Credits: Saimaa European Region of Gastronomy Management Project, Harri Säynevirta

Taste Saimaa with all your senses

Taste Saimaa is about the best flavours, experiences and joys that Finnish Lakeland can offer. They stem from Eastern Finland's beautiful wilderness, peace and quiet, warm hospitality and the purest food in the world.

You can experience Saimaa with all your senses:

See the wild beauty.
Hear the captivating silence.
Smell the fresh air.
Taste the purest food in the world.
Touch the grounding soil and cleansing waters.
Connect with the mysteries of Saimaa.

The forests of Eastern Finland are full of incredible, wild flavours.

The purest food in the world

The food culture of Eastern Finland is a wild and unique experience in all seasons. It is rooted in the pure forests and lakes of the region. The long, white nights of the north create the perfect conditions for pure, aromatic ingredients, such as wild vegetables, berries and mushrooms. The fish from the clear lakes are treasures of the Saimaa cuisine, the flavours of which are most authentic when simply prepared. Saimaa offers pure, rich ingredients for both domestic kitchens and top restaurants. 

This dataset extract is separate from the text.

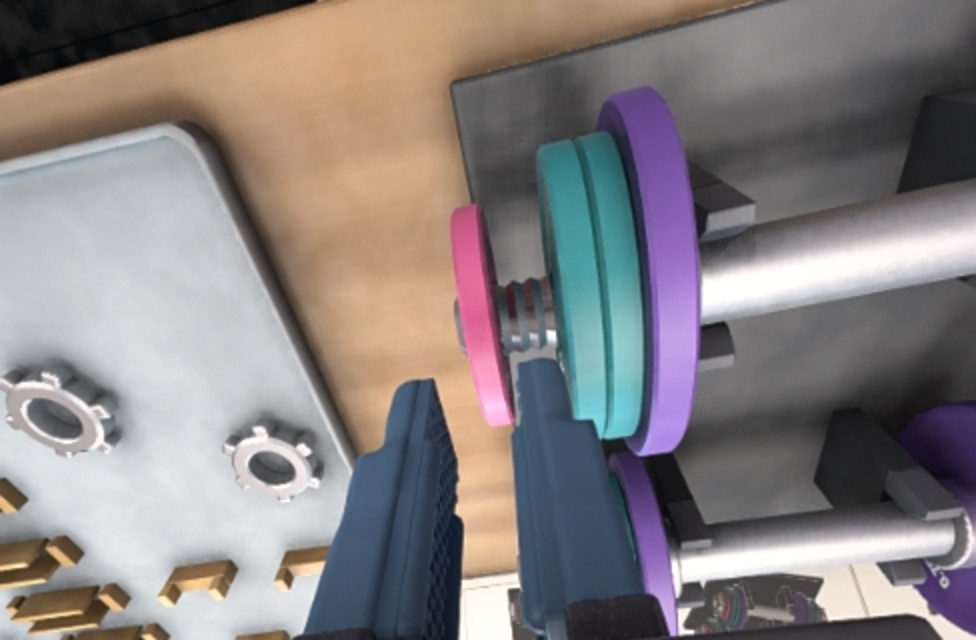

Simplicity turns into abundance when we give the high-quality, pure ingredients and flavours the respect they deserve. Nothing more is needed. Think about the Finnish wild bilberries. Their aromas are in a completely different category than other blueberries.

– Mr. Timo Linnamäki, Chef and Restaurateur of the Michelin star awarded restaurant Finnjävel Salonki in Helsinki

Credits: Visit Karelia / Harri Tarvainen

Memorable culinary and art experiences that awaken your senses

In Saimaa, local food and cultural traditions go hand in hand. In the year of celebration 2024, arts, culture and food form a tasty union that you can enjoy in different parts of Eastern Finland. The top professionals working in art, culture and gastronomy serve the best parts of Saimaa to all visitors. 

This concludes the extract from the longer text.